In the Racket: Hackleman's Polish Power

Fightland Blog

By Chuck Mindenhall

Veteran MMA journalist Chuck Mindenhall takes us behind the scenes and into the shadows of the professional-fighting world. 

One of the pleasures of the new UFC media day format—a two-hour free-for-all for reporters and fighters to come together—is it leaves some of the more interesting fellows lurking about unattended. At the UFC 160 gathering in Las Vegas, one of those happened to be John Hackleman, the Hawaiian Kempo master who helped Chuck Liddell to such great heights through the mid-aughts. He was on hand as a cornerman/mentor to the latest 205-pound intrigue, Glover Teixeira, who was about to fight James Te Huna.

Naturally, we fell into a conversation about nail polish.

Hackleman’s toes are not by any means dainty, but they are always gussied up for occasions such as these. On that day, he had them painted a cool lavender, which accentuated their length. He was wearing flip-flops, the better to keep all 10 toes on display. Hackleman’s been doing the “badasses with pedicures” thing for years, or rather decades, going back to his early Pit gym days in the mid-1980s, all the way back to when he was still boxing for Don King. He reminded me that he was the one who convinced the “Iceman” to begin painting his toes in the days when the “Iceman” was the scariest man on the planet.

“Chuck took to it,” he said. “But I can’t get Glover to do it, or Court McGee.

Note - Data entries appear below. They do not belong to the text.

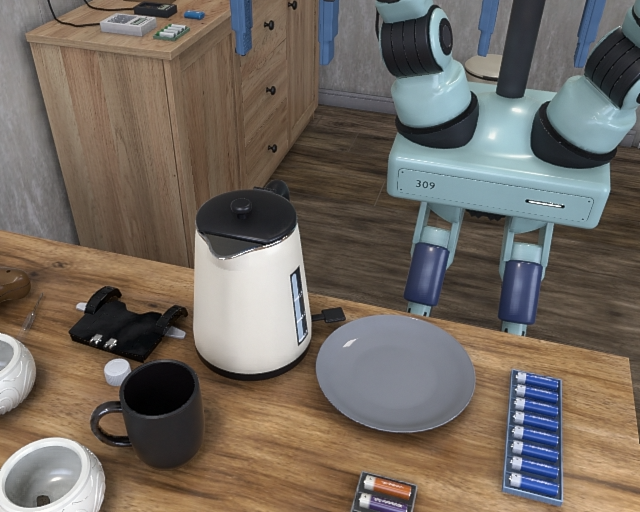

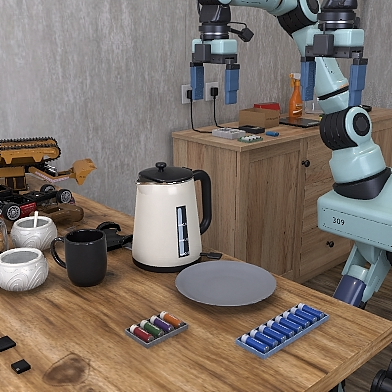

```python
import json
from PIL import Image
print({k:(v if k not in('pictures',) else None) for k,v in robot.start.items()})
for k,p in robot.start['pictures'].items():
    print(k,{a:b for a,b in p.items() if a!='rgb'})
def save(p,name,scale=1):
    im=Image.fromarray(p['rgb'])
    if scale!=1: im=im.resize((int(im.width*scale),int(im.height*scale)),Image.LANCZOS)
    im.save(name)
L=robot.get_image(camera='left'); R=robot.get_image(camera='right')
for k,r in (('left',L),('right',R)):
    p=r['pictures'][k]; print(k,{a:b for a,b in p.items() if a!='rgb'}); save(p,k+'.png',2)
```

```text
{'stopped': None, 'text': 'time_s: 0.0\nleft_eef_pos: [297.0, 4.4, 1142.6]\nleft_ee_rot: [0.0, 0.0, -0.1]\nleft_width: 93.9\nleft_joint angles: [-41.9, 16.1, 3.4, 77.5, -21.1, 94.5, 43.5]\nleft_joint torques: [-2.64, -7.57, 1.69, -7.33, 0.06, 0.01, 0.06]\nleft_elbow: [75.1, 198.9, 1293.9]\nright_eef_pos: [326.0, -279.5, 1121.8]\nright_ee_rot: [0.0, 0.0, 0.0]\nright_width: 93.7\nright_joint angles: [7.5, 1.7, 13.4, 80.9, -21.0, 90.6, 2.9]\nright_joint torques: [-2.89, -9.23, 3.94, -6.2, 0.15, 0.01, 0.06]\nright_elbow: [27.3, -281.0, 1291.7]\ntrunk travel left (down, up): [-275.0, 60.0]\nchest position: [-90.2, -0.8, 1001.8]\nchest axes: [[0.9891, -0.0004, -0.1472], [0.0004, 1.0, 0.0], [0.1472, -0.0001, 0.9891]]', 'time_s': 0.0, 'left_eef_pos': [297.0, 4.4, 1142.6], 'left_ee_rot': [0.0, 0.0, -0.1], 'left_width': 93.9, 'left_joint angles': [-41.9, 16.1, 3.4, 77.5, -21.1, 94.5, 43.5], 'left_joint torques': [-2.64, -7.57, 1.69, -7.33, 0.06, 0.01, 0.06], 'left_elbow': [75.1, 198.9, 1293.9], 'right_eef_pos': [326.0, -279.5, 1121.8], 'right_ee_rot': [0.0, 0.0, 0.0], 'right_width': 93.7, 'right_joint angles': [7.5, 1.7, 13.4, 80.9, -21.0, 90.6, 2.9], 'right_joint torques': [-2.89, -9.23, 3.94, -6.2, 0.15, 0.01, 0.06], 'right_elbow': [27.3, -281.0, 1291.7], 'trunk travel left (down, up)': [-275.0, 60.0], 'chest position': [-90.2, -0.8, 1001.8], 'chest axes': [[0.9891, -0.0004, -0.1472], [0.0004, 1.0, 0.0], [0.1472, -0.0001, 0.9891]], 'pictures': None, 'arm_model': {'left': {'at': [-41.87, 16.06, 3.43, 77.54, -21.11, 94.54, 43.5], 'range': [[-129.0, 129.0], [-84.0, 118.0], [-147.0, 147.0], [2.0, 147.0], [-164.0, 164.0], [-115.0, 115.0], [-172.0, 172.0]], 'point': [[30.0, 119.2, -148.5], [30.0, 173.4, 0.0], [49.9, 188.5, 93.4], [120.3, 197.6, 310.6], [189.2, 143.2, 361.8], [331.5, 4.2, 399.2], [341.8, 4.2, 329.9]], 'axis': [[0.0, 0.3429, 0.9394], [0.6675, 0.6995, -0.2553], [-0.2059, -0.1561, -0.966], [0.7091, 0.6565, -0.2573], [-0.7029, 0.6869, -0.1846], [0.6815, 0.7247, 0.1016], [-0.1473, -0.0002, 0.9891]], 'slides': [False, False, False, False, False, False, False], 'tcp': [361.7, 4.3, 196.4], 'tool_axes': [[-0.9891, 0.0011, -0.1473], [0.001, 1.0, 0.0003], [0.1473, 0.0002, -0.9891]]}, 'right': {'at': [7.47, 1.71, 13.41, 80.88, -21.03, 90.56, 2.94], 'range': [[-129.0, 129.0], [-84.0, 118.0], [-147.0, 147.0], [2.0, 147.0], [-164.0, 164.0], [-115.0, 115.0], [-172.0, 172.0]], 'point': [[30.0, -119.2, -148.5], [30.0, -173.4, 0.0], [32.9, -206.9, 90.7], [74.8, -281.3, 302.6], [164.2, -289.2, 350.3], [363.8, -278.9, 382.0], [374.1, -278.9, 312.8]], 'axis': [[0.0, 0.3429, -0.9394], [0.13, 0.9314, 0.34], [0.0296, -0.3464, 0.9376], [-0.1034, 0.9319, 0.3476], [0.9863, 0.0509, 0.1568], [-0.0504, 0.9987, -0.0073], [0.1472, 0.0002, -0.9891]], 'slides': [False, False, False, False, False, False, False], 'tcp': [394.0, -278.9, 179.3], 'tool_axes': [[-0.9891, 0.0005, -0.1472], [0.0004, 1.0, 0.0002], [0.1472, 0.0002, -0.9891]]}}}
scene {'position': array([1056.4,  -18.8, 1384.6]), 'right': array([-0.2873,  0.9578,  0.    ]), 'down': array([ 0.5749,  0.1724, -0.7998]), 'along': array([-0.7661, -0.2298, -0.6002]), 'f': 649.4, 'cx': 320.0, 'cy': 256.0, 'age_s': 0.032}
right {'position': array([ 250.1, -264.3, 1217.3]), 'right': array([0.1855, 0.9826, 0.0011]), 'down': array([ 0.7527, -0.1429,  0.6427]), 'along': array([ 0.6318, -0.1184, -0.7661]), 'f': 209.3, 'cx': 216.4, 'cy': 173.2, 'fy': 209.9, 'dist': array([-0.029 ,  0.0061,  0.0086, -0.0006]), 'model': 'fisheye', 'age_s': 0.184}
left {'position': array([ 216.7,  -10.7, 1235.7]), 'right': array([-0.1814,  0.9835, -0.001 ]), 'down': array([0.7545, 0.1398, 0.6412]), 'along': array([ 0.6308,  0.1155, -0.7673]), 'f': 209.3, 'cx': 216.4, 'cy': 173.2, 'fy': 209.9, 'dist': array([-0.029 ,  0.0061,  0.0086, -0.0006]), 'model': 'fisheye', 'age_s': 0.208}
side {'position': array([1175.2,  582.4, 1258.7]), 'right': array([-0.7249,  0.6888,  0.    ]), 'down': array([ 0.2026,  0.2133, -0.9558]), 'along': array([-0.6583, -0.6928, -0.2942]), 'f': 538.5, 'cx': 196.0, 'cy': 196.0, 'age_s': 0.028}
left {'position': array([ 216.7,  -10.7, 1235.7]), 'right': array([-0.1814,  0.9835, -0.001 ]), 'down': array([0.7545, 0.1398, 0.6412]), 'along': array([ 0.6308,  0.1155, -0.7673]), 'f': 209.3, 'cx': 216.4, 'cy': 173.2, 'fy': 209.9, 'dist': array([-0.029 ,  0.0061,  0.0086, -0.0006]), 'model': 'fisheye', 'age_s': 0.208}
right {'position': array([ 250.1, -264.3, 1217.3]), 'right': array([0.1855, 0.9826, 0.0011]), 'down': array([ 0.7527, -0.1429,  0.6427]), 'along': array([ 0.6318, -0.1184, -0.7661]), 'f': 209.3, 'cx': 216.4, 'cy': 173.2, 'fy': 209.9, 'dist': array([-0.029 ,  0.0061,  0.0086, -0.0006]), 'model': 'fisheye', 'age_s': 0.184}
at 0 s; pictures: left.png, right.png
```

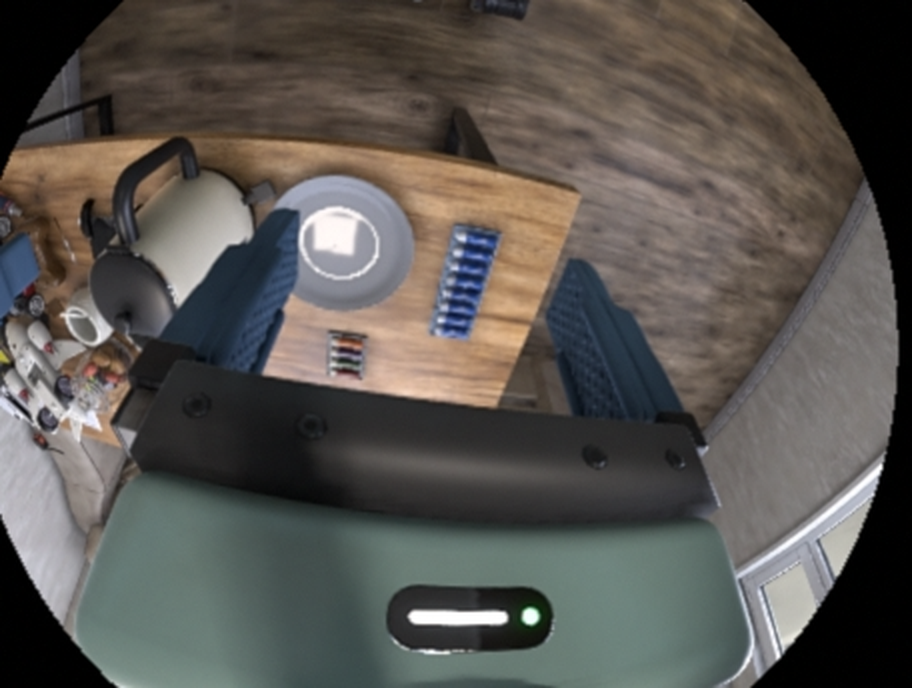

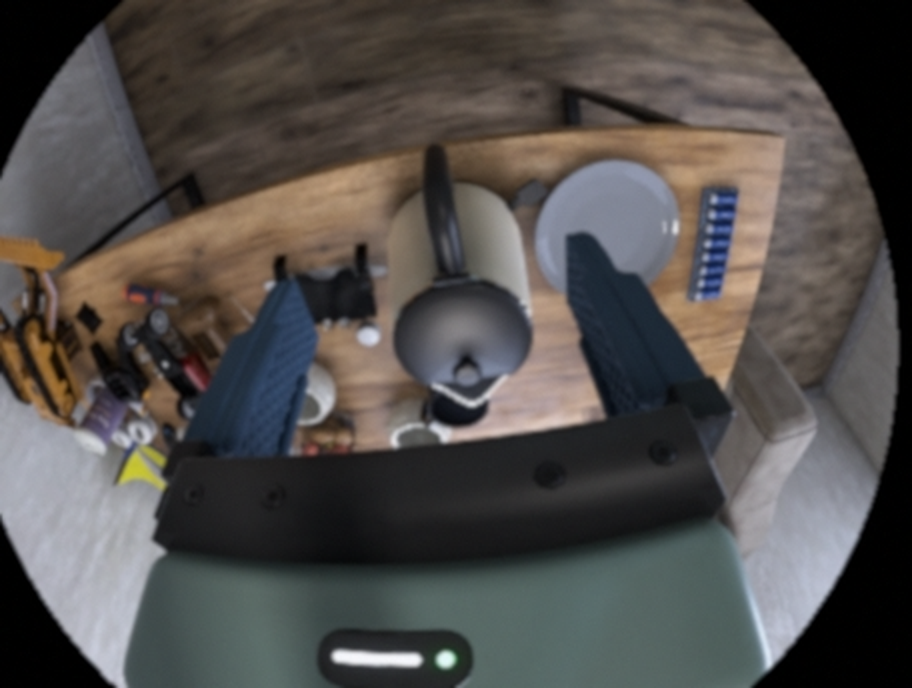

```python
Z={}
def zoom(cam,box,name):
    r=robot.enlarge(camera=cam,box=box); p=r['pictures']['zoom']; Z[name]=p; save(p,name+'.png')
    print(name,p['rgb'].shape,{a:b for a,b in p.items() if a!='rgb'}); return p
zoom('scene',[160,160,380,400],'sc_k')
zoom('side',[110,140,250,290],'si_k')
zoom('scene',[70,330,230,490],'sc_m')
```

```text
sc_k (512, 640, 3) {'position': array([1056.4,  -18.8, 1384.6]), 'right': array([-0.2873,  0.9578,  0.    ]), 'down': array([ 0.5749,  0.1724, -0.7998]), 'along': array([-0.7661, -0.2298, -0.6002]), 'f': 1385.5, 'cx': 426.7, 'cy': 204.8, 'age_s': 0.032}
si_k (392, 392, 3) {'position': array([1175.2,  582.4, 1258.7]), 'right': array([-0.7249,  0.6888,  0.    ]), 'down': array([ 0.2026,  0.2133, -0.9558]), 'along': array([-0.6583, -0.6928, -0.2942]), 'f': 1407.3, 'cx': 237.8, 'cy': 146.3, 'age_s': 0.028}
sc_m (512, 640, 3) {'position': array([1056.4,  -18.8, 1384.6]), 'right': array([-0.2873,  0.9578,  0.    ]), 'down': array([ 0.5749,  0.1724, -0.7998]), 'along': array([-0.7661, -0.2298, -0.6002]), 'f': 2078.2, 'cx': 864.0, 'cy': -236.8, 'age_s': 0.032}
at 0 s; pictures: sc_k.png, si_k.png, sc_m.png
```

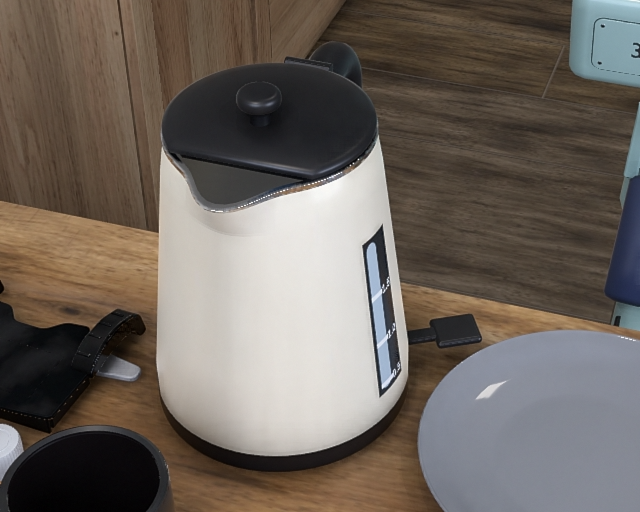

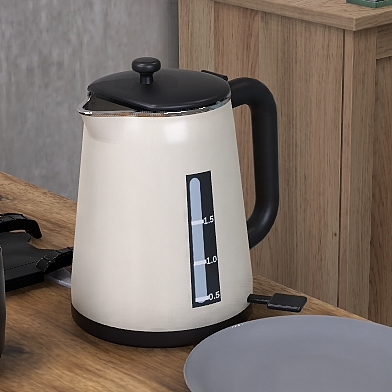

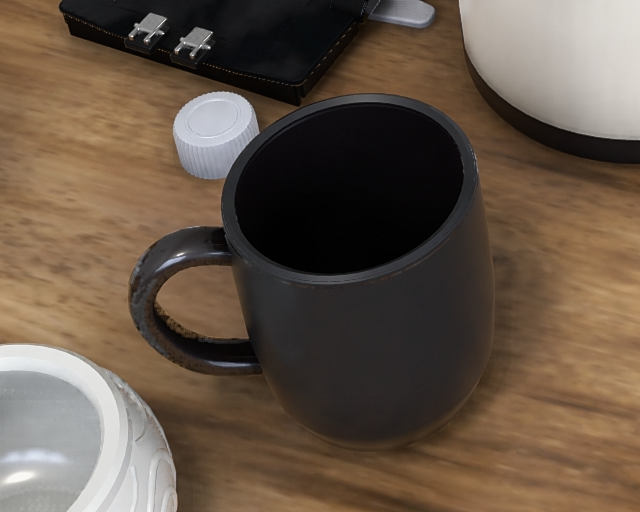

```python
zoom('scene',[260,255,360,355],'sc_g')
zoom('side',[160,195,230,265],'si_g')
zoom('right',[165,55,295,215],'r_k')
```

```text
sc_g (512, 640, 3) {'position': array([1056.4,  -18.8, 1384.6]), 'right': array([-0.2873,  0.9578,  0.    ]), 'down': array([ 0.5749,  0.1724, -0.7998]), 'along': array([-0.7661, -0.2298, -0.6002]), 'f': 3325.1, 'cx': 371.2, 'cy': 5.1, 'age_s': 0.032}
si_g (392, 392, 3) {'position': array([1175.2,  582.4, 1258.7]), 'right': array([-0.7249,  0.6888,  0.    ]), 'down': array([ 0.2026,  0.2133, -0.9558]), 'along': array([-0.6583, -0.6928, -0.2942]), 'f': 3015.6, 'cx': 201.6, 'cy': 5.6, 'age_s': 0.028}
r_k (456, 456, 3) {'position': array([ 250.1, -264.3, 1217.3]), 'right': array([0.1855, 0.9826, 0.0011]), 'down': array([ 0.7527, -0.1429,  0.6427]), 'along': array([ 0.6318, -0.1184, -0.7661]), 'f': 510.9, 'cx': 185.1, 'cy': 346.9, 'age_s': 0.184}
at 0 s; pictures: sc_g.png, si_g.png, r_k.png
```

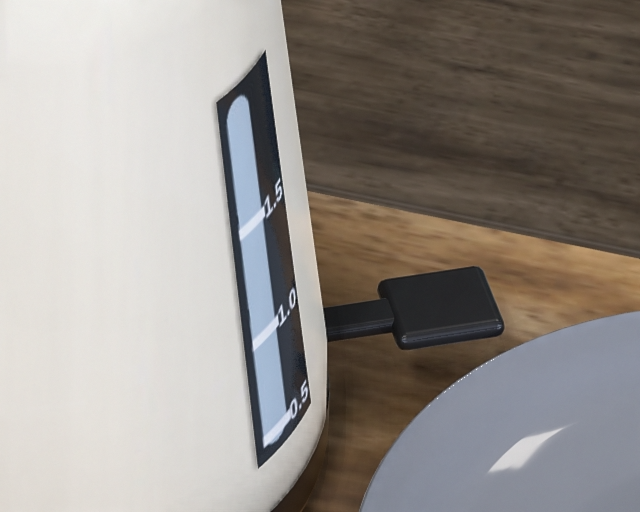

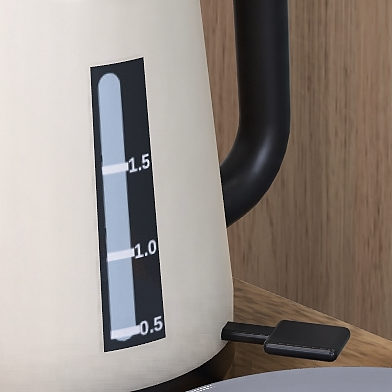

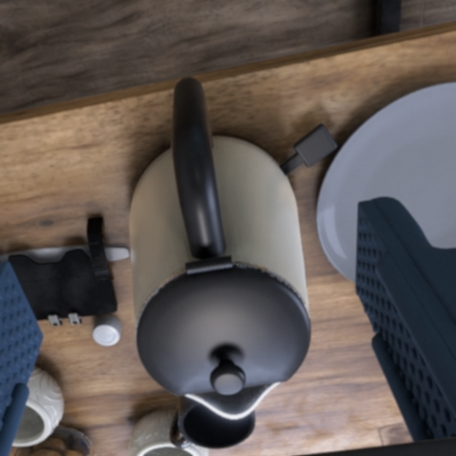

He won’t. Ramsey Nijem likes to paint his toes.”

All of this got me thinking about an article that ESPN the Magazine’s Allison Glock wrote back in 2007, near the end of Liddell’s Hun-like plundering of the UFC’s light heavyweight division. In the story’s opening scene, he’s dancing at the Hard Rock Hotel. His toenails, Glock wrote, were an “implausible neon pink.” That’s when a WEC fighter, a promotion that dealt in lightweights compared to a power keg like Liddell, took notice: “‘Look at that gayness,’ [the WEC fighter] says, cocking his head. Liddell just smiles and keeps grooving. He is a tolerant man. He can afford to be.”

That always stuck with me—He can afford to be. Who is going to tell Liddell otherwise? It’s a confident man who paints his toes neon pink—a confident man with a girthy mohawk and Asian characters tattooed down the side of his head.

Hackleman taught Liddell about nail polish back when Liddell was crashing on his couch in the pre-Zuffa Wild West UFC. In later days, when I visited Liddell at his house in San Luis Obispo long after he’d lost the belt and much of his mystique, he showed me, among other things, his stripper pole upstairs. He walked me through his memorabilia room, which was filled with gifts from stars from other sports. He showed me his collection of hot sauces and tilted a skinny, ominously labeled habanero bottle over his mouth to show me that his eyes would water. “This one is fucking hot,” he said in that Liddell voice, which always sounds like he’s speaking through a mouth full of gauze.

And in his bathroom, there was nail polish. His toes were painted black that day. 

It was Hackleman who added that touch of Claire’s-style glamour to the endless brutality of the fight game. Hackleman was the defiant barrier-crosser. Liddell made it popular, so today it’s become a thing. Now you can find Josh Koscheck rolling around the streets of Fresno in his Ferrari with his toes painted a shiny silver. Plenty of others, too.

But it’s not for everybody, Hackleman says. He points to Teixeira, who has half a dozen voice recorders under his nose and is talking about “game plans” or some other banality. Meanwhile, Hackleman is only rewriting the entire concept of virility.

“I thought I’d go with purple this time,” he says. “I’m kind of liking the purple.”